Testing the antibacterial properties of hydrophobic surfaces on the ISS
A 'do not touch' directive applies to both a Matisse painting and this Matiss experiment on board the International Space Station.
Designed to test the antibacterial properties of hydrophobic (or water-repelling) surfaces on the Station, the sample holders of the upgraded Matiss-2.5 experiment have done their work for roughly a year on board and are now back on Earth for analysis.
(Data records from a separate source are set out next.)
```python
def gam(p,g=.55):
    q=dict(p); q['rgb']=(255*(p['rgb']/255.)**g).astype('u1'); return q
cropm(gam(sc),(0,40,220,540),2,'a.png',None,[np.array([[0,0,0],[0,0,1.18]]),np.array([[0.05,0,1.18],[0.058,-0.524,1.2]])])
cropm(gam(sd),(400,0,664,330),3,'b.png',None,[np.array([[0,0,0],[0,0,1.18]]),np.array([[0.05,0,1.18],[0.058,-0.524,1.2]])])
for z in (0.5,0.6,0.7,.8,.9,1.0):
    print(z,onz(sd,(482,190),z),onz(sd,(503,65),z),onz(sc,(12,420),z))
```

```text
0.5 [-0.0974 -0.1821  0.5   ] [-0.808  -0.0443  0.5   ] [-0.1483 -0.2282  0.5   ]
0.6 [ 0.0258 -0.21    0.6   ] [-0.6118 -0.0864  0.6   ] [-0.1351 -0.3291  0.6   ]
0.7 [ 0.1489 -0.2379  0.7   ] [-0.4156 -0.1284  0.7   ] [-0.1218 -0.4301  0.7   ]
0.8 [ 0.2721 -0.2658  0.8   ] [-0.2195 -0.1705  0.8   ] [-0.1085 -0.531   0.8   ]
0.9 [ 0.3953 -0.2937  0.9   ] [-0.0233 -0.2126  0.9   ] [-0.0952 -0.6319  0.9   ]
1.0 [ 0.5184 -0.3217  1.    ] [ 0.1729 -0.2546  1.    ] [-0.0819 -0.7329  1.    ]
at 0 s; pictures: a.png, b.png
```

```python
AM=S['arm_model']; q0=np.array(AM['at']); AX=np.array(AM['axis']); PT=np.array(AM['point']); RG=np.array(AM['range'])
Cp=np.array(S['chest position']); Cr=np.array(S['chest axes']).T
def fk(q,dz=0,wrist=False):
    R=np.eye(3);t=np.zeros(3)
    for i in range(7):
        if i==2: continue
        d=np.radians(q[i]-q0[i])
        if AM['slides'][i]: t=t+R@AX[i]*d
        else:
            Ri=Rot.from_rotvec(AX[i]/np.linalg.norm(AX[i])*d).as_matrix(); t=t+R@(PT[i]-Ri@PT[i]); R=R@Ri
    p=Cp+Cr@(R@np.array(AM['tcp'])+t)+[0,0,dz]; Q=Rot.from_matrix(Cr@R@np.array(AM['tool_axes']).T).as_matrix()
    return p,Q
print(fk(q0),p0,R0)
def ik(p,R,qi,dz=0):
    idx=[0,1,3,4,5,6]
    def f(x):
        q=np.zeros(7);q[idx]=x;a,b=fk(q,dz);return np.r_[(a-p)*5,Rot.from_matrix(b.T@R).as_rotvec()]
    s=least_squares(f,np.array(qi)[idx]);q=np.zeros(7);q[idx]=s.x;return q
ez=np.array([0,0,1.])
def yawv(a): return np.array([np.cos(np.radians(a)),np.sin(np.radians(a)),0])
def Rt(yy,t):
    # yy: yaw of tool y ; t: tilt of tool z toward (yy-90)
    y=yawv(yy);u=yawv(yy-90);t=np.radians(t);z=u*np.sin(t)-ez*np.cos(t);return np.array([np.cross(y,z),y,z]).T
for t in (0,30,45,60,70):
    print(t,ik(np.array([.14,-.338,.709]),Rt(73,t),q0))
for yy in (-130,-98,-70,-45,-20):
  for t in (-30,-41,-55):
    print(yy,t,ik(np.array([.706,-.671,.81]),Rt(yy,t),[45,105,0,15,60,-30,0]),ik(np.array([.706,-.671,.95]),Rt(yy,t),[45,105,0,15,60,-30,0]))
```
Bacteria are a big problem in space as they tend to build up in the constantly-recycled atmosphere of the Space Station. For the six astronauts living in humanity's habitat in space, keeping the Station clean is an important part of their life to avoid bacteria and fungus. Every Saturday is cleaning day, when the whole crew wipe surfaces, vacuum and collect waste.
Matiss or Microbial Aerosol Tethering on Innovative Surfaces in the international Space Station, driven by French space agency CNES, in collaboration ENS de Lyon and CEA-Leti, and commissioned in 2016 by ESA astronaut Thomas Pesquet, examines the performance of five advanced materials in preventing illness-causing microorganisms from settling and growing in microgravity.
The experiment consists of plaques each containing the five materials to be tested plus a glass control surface. The units are open on the sides to let air flow naturally through and collect any bacteria floating past.
The first set of the Matiss experiment, known as Matiss-1, provided some baseline data points for researchers. Four sample holders were set up in three different locations within the European Columbus laboratory, where they remained for six months.
Once these samples were returned to Earth, researchers characterized the deposits formed on each surface and used the control material to establish a reference for the level and type of contamination expected over half a year.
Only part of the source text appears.